-
Notifications
You must be signed in to change notification settings - Fork 139
Description
Are there clear instruction how to install numpy, PyTorch and pandas under GraalPy+JVM+x64? (RESOLVED, see updete below)
(JVM is important, because a Java class should be called from externally supplied JAR)
I am having hard times to install all three packages in GraalPy+JVM.
I tried different OS distributives (ubuntu:22.04, ghcr.io/graalvm/jdk-community:24) without success.
graalpy -m pip install numpy torch pandas
triggers the installation from sources and the compilation from sources triggers CMake and it causes the error:
#7 1314.0 -- Building using own protobuf under third_party per request.
#7 1314.0 -- Use custom protobuf build.
#7 1314.0 CMake Error at third_party/protobuf/cmake/CMakeLists.txt:2 (cmake_minimum_required):
#7 1314.0 Compatibility with CMake < 3.5 has been removed from CMake.
#7 1314.0
#7 1314.0 Update the VERSION argument <min> value.
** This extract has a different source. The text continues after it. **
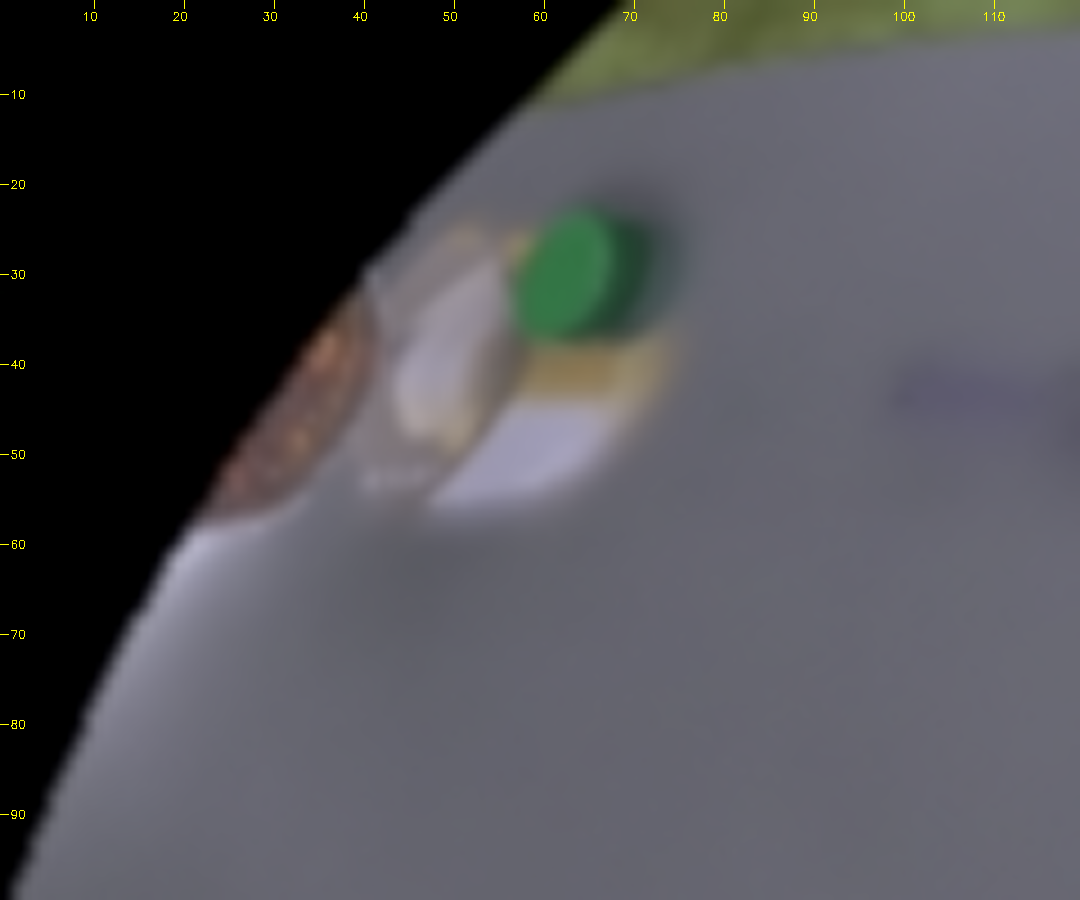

Or, use the <min>...<max> syntax
#7 1314.0 to tell CMake that the project requires at least <min> but has been updated
#7 1314.0 to work with policies introduced by <max> or earlier.
#7 1314.0
#7 1314.0 Or, add -DCMAKE_POLICY_VERSION_MINIMUM=3.5 to try configuring anyway.
#7 1314.0
#7 1314.0
#7 1314.0 -- Configuring incomplete, errors occurred!
#7 1314.0 [end of output]
#7 1314.0
I tried to set
ENV CMAKE_ARGS="-DCMAKE_POLICY_VERSION_MINIMUM=3.5"
ENV CMAKE_POLICY_VERSION_MINIMUM=3.5
but they seem to be "shadowed" by isolated pip build, so i tried graalpy -m pip install --no-build-isolation "cmake<3.20"
, but met many issues on this path as well.
Also i tried these versions:
graalpy -m pip install numpy==1.23.5 torch==1.13.1
because I know that year ago the image was build successfully for them -- still the same CMake error
Instructions are wellcomed, and a Dockerfile for reproducibility even more wellcomed!
🙏
UPDATE: after many-many hours spent, I finally got the working Docker image!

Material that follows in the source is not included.